As my best friend always said, “God is waiting on you, it’s not you that is waiting.” God has already made the provision, He knows where He will send you, where you will live, what you will eat, what clothes you’ll wear, what to do with your hair care, who will have your back. He has a plan for your life.
Do you trust in Him? Money won’t save you in the mountains, kinfolk will abandon you at the first sight of trouble, your feminine beauty may bring out of the woodworks the cruelest jealousies and appeal to the appetites of ravaging mountain men, the laws of the land won’t be enough to shield you from sociopaths, and much of what you hold so dear will be stripped away in your quest for survival. Do you trust that even then, this is His perfect pleasing will and that His will makes you perfectly happy? The mountains are my home because here I am perfectly loved by God and experience His mountainous love daily.
When the day is gone and another mountainous day arrives, I look at my mountains and I know the same God who loved me yesterday will love me again today: an unchanging love.
Perhaps that’s why God is calling you to the mountains, maybe this is a kind of love you need to experience as conspicuously as in the mountains, in the face of storm, frost, fire and disaster, perhaps it requires such extremes to be so perfectly demonstrated. Perhaps this is the kind of love you need beyond all questionable doubt, just like the mountains building up to a holy, trusting love.
“For I am persuaded that neither death nor life, nor angels nor principalities no powers, nor things present no things to come, nor height nor depth, nor any other created thing, shall be able to separate us from the love of God which is in Christ Jesus our Lord” (Romans 8:38,39).
Do you believe God loves you that much? Do you need more faith to live in the mountains?

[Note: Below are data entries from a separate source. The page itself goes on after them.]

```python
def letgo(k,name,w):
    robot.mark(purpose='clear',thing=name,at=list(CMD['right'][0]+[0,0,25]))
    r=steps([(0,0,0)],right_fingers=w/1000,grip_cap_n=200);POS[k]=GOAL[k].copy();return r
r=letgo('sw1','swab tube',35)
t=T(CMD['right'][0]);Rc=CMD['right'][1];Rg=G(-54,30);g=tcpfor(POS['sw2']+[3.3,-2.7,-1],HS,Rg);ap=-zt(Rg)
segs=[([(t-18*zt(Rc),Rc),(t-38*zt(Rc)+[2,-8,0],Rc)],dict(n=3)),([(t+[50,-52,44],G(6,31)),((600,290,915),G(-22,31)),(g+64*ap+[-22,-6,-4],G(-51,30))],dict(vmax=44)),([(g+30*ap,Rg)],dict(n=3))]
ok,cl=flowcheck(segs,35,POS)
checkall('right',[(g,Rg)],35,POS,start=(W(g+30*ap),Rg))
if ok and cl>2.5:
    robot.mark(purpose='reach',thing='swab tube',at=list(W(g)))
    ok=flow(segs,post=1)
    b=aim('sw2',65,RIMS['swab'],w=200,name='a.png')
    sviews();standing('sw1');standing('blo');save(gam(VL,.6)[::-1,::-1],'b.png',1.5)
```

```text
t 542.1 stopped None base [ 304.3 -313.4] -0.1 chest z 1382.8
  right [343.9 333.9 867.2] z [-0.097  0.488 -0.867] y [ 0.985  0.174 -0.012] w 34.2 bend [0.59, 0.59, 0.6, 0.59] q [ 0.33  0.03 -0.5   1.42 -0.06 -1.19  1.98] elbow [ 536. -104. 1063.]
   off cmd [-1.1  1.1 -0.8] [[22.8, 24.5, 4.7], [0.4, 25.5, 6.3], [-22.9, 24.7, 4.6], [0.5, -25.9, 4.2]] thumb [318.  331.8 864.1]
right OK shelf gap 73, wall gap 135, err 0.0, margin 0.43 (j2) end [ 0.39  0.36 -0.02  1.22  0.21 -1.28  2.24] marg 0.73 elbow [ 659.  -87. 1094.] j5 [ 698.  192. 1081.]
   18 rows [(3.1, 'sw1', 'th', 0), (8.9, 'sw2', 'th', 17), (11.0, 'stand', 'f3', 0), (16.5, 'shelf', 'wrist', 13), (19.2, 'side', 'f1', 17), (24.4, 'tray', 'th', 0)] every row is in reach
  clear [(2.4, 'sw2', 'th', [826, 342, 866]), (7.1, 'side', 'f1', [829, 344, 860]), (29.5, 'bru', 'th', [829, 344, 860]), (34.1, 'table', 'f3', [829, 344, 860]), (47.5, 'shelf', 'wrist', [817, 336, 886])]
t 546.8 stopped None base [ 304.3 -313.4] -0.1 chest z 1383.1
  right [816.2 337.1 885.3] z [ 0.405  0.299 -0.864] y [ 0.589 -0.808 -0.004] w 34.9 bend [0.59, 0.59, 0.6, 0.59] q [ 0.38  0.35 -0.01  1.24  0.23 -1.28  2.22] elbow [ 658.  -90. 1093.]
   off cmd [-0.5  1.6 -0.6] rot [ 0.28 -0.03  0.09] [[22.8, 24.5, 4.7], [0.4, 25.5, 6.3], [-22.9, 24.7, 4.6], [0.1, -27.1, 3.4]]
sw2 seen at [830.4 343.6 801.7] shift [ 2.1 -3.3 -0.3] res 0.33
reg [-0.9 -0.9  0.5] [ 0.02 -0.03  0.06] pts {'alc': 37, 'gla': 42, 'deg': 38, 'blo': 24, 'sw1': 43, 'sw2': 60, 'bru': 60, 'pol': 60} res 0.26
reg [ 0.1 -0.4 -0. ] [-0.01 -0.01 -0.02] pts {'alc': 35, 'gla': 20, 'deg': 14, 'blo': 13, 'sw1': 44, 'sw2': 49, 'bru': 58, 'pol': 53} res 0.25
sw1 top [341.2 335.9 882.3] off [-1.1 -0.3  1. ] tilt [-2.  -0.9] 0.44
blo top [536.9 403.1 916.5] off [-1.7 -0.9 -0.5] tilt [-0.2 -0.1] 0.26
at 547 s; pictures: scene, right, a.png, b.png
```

What mountains are holding you back: doubt, fear, worry, unbelief? What memories are blocking your experience with God that He needs you in the mountains high above any clouds? There were a lot of heavy clouds in my life and many mountains in my journey. I discovered that God’s love is above the city nonsense, political thuggery, racial stuff, social betrayals, economic woes, bizarre illnesses, heartbreaking griefs and climatic melodramas. Somewhere above the mountains, God’s love and mercy towers over all the earth. A love that no fear can cast away, a mountain that won’t be shaken, a soaring height that won’t be intimidated, upwards and onwards to everlasting life.
Dear Mrs. Dee,
The mountains are calling. Are you the next mountain woman?